A l'article 11, la commission sénatoriale a ajouté que "les équipements performants de récupération" pourront aussi dépasser, dans la limite de 30% les règles relatives au gabarit, à la hauteur, à l'emprise au sol et à la densité d'occupation des sols.
A l'article 13, Dominique Braye a obtenu la restriction du champ de l'habilitation à légiférer par ordonnances pour simplifier le code de l'urbanisme. L'autorisation donnée au gouvernement ne doit ainsi pas permettre à celui-ci de "redéfinir le champ d'application des évaluations environnementales, de modifier les règles des taxes et participations d'urbanisme ni de réformer les dispositions contentieuses de ce code". La durée de l'habilitation est en outre ramenée de 30 à 18 mois. La commission a également modifié à l'article 14 la procédure d'appel contre les décisions de l'architecte des bâtiments de France à l'occasion des demandes de travaux dans les zones de protection du patrimoine architectural et paysager (ZPPAUP).

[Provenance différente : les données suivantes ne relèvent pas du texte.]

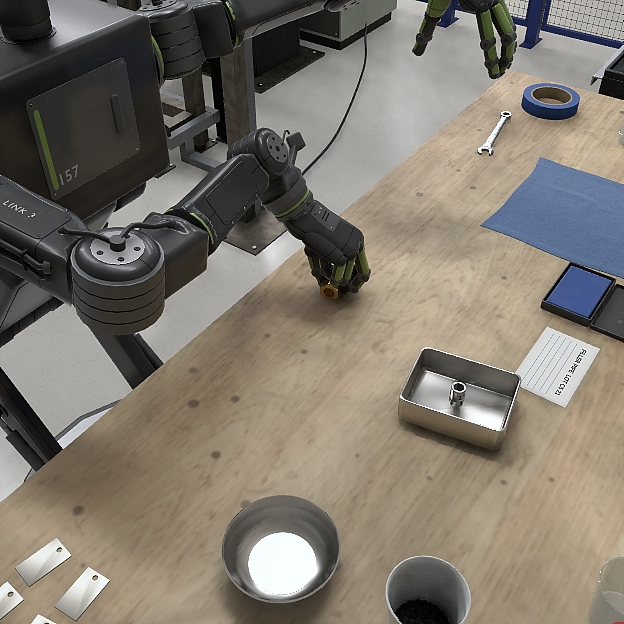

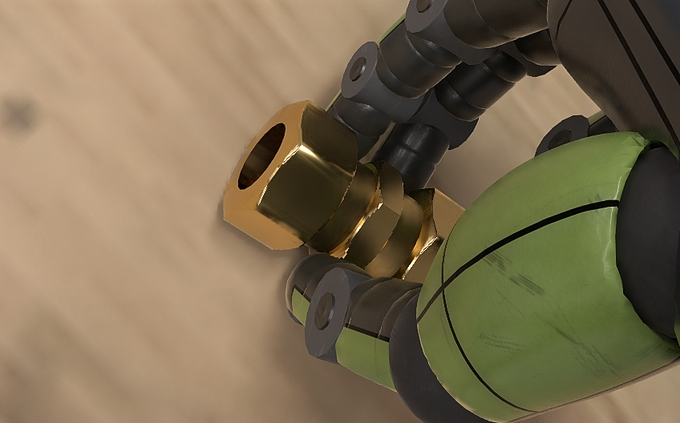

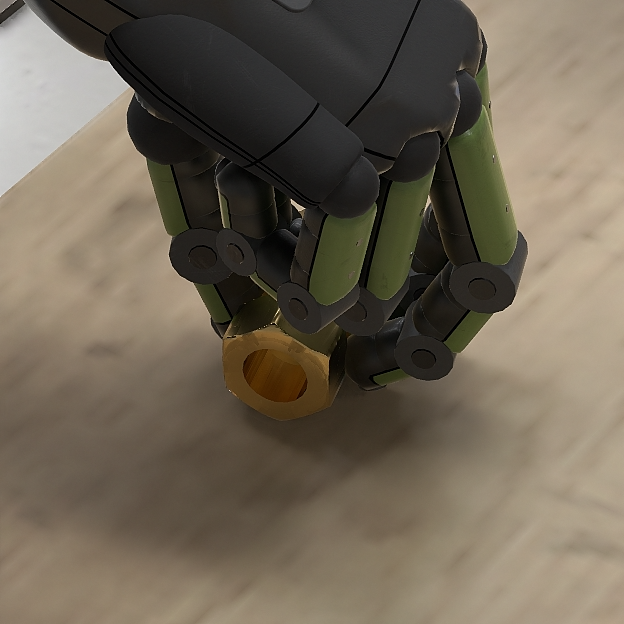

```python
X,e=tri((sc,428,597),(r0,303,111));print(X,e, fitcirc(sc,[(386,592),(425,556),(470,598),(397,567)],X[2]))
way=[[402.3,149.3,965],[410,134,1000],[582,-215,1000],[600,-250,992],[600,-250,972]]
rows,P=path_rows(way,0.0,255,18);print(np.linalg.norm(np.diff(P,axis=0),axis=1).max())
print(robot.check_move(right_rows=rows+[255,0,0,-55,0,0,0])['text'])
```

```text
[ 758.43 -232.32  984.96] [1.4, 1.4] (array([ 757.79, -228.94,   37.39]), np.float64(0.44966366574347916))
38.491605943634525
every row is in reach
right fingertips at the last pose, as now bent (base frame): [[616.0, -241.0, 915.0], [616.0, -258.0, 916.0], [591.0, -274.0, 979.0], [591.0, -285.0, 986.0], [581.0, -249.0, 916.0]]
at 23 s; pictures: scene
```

A l'article 15, l'un des autres rapporteurs du projet de loi, le sénateur Jean Bizet, a fait voter une dérogation à la loi Littoral pour permettre aux éleveurs de moutons de "pré-salé" de construire les bâtiments et installations nécessaires à cette activité.
Une taxe sur les plus-values immobilières liées aux infrastructures de transport
Sur le titre II (transports), la commission sénatoriale s'est prononcée en faveur de la création d'une taxe sur la valorisation des plus-values immobilières effectives liées à la réalisation d'une infrastructure de transport collectif. Cette mesure soutenue depuis longtemps par la commission permettra de répondre en partie à l'immense besoin de financement des projets de transport inscrits dans le Grenelle de l'environnement.

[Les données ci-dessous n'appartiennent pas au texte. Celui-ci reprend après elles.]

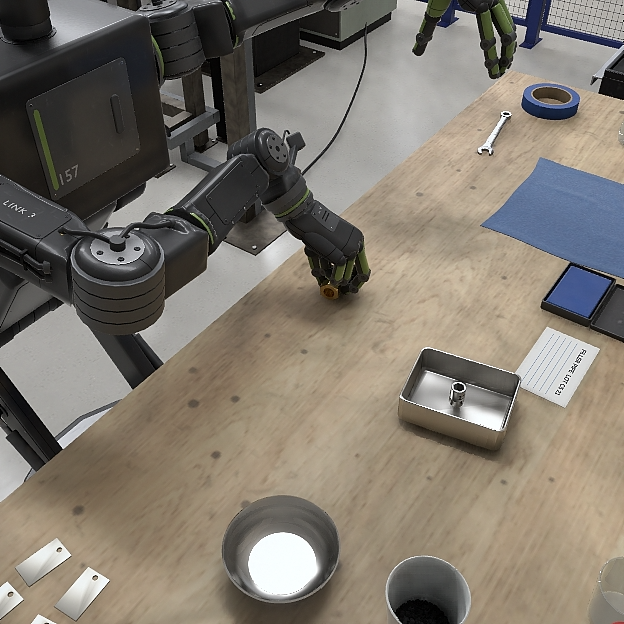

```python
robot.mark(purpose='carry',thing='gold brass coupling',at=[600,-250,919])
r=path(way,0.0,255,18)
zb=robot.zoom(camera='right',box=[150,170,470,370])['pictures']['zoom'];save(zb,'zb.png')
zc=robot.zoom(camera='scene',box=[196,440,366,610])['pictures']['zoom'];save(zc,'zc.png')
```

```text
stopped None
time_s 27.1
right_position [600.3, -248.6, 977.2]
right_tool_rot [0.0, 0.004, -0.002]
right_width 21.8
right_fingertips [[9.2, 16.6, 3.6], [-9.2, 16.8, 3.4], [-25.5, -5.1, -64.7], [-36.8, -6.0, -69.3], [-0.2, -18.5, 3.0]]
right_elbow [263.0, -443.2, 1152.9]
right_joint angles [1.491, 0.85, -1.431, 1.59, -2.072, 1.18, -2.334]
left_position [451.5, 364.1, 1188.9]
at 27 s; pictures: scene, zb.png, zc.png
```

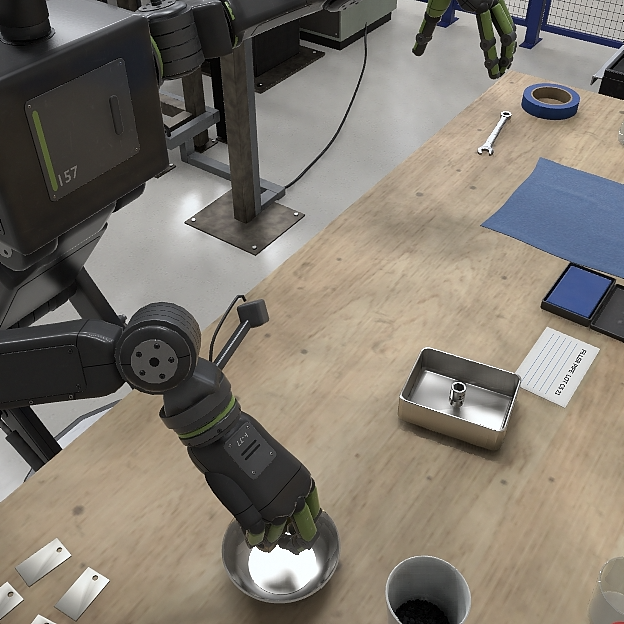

Sur le titre III (énergie et climat), la commission a notamment adopté des dispositions prévoyant la mutualisation des coûts des postes de transformation nécessaires au raccordement au réseau des installations de production d'électricité à partir d'énergies renouvelables. Elle a maintenu la possibilité pour toute personne morale d'obtenir des certificats d'économie d'énergie et, pour la redevance sur les concessions hydroélectriques, conservé le principe d'un plafond qui sera fixé lors du renouvellement de chaque concession. En revanche, elle a reporté à sa prochaine réunion l'examen de l'article relatif aux éoliennes.

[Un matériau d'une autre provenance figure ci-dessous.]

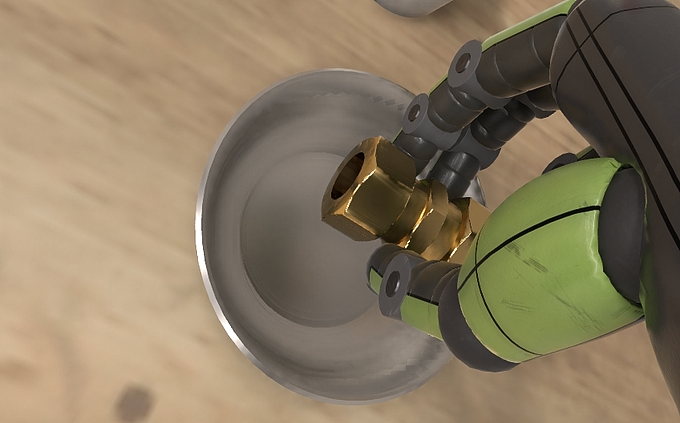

Sur le titre IV (biodiversité), la commission a créé des comités national et régionaux associant l'ensemble des acteurs concernés à l'élaboration et la gestion de la trame verte et bleue, prévu la compatibilité des documents d'urbansime avec les orientations nationales et les schémas régionaux de cette trame et supprimé le risque de caducité pesant sur ces derniers en cas d'absence de révision. Elle a également encadré les conditions d'acquisition de zones humides par les agences de l'eau. Enfin, elle a prévu un examen préalable de la conception des installations d'assainissement non-collectif lors du dépôt d'une demande de permis de construire ou d'aménager.
La commission se réunira une dernière fois le 8 juillet prochain pour examiner les titres restants du projet de loi (risques santé déchets, gouvernance et dispositions complémentaires). Conformément à la nouvelle procédure législative, la discussion en séance plénière prévue en septembre prochain s'engagera sur le texte issu de ses travaux.